Background
In a welcome lunch at my current company, one of the founders (technologist) explained that he first met another of the founders (lawyer) when the technologist employed the lawyer to help him negotiate his severance from a C-level position at a large company which he was leaving by his own choice. The company he left still likes him, and tried very hard to keep him, but he wanted to leave to found his new company. The departure, and events leading up to, and following it were all amicable. There was no confrontation in any aspect of the process.
My understanding is the negotiation was primarily over how much money the technologist would receive upon departure.

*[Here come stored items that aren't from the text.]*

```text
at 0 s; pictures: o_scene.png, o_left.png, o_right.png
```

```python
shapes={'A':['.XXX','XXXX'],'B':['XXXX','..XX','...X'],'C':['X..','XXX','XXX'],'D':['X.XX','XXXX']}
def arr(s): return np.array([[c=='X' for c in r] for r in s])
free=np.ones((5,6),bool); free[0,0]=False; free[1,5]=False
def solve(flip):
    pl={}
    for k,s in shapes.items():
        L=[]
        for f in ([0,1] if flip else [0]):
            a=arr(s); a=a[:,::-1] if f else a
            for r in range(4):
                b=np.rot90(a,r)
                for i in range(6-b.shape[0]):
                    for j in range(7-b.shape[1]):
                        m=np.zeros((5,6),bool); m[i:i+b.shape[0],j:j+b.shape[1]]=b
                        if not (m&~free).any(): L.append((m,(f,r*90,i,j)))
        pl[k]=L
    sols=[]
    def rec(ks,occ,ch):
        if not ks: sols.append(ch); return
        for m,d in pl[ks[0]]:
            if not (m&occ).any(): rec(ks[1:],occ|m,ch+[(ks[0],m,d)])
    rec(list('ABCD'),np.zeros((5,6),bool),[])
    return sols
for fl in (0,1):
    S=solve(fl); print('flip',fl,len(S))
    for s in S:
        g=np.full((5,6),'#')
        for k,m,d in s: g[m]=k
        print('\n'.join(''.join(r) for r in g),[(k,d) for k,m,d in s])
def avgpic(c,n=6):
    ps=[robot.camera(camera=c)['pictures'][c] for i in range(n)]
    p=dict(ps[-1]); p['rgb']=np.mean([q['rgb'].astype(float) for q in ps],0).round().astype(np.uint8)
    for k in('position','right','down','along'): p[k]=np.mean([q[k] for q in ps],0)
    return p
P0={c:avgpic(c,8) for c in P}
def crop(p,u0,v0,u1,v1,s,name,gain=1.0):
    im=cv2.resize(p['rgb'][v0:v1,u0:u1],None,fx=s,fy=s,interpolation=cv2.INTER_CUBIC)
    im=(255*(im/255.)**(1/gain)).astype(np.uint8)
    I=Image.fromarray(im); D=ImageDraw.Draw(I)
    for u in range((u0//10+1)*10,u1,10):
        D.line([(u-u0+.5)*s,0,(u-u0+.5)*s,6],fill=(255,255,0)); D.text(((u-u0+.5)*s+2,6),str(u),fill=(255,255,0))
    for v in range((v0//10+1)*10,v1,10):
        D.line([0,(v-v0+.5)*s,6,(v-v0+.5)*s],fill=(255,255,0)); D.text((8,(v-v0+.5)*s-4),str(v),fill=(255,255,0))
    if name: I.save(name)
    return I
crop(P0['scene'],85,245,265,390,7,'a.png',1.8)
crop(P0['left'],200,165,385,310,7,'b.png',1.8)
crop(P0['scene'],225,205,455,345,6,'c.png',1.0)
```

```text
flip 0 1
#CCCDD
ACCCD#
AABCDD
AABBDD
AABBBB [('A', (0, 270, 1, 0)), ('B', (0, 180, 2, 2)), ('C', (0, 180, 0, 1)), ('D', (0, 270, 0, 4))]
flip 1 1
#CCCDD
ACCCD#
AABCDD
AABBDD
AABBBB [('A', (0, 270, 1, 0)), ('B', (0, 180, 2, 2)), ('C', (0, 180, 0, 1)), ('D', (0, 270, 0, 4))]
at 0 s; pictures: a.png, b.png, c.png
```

The new company he formed is not in the same industry as the former company.
My Poor View
The idea of receiving a severance upon quitting a position still shocks me; the notion of hiring a lawyer in an amicable situation like this to help negotiate the severance nearly boggles my mind.
It seems that if this practice is common, it incentivizes people in such positions to leave prematurely. Suppose I am in such a position, and am offered some new position with a 20% raise and all other factors being truly equal with my current role. Love of my job and those I work with and all these qualifiers are considered neutral. If I'm able to also negotiate a severance, it seems akin to a signing bonus for taking the new position outside of my current company, with the key difference that my new company doesn't pay it.
Note: I'm not (yet) in such a position, and expect that I'll work through two level changes and a promotion or three before I am even positioned for this, but at some point I will be done at my current company and will quit of my own accord. Probably to found my own new company.
Please explain how this practice benefits the company losing the employee. I fully understand asking the departing employee to sign an additional NDA and/or non-compete agreement on top of what was signed upon hiring/promotion. Does this need to be financially rewarded?
Please help me understand how common this is, and at what levels (senior manager, director, CxO?) this begins to come into play.